Noel Ashby and Cara Walz

June 11 – July 3, 1999

Noel Ashby, installation view1

Noel Ashby, installation view2

"swim" was an exhibit of new paintings and etchings by Noël Ashby.

Non - heroic historical paintings could describe Ms. Ashby's work. During her days she constantly found and brought to her studio interesting objects and thoughts from the detritus of other people's everyday life. Likewise, she brought memories of fragments of people's conversations and reactions. Laying out these items and thought randomly, she arranged and rearranged until an idea that had personal meaning emerged. Painting is how she kept history. "At any given moment, we make choices as to who we will be and what we will have define us. These decisions, based upon societal standards as well as personal experiences, direct how one moves through life."

Ms. Ashby's abstract paintings are strong in both color and composition. Bold shapes are supported by rich and unusual color choices. The paint surface is thick and has been worked and reworked. Fine scratchy markings go through many layers offering a counterpoint to the heavily applied paint.

Noël Ashby grew up and was educated in Kansas City and at the time lived in Chicago, Illinois. She has exhibited extensively in Kansas City and Chicago. A graduate of the Kansas City Art Institute she has also studied art at Victorian College of the Arts, Melbourne, Australia and had done graduate work at Indiana University, Bloomington, Indiana.

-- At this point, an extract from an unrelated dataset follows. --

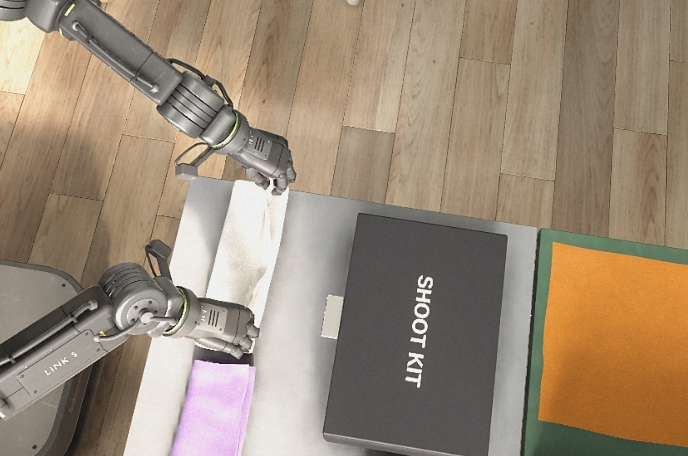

"Siren" was an installation and video by Cara Walz.

The installation consisted of several jewel-like light boxes showing stills of celebrity T.V. actresses in poses of extreme emotion. Ms. Walz chose one frame in a performance. The effect was very unsettling - "I freeze moments of their performances. These moments were never meant to function as static images, and because of that, they become entangled in questions about banality, popular culture, and sexual stereotypes." These images also recall historic and religious iconography and present interesting questions about the depth of impressions left by popular culture versus "high culture."

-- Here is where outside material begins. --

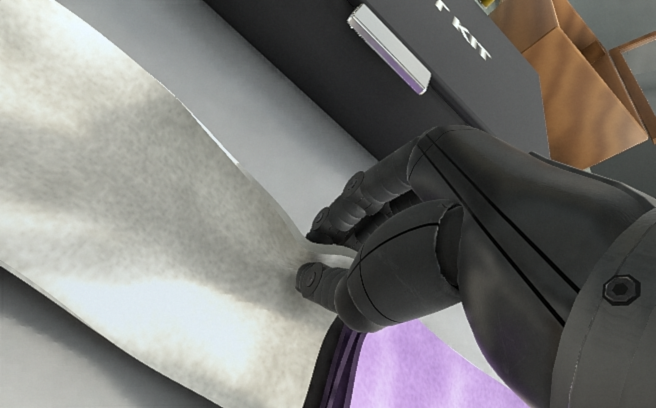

The light boxes were accompanied by a video with a singular image and sound. It acted as a central director controlling the grouping and beckoning the viewer.

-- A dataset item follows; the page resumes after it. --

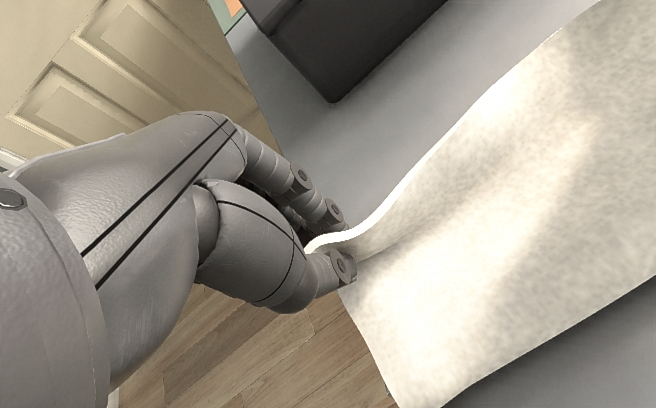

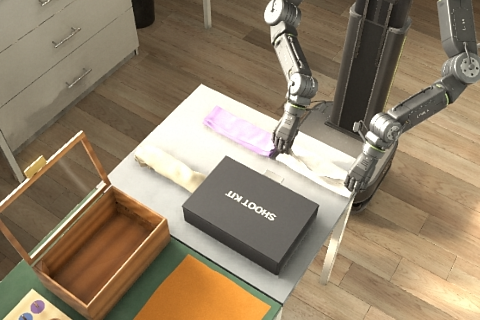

Cara Walz grew up and at the time lived in Kansas City. She had exhibited extensively in the midwest, nationally and in Europe. She received a BFA in painting from the University of Kansas, Lawrence and an MFA in performance art from the School of the Art Institute of Chicago, Chicago, Illinois. She was an art instructor at Johnson County Community College, Overland Park, Kansas and wrote about art locally.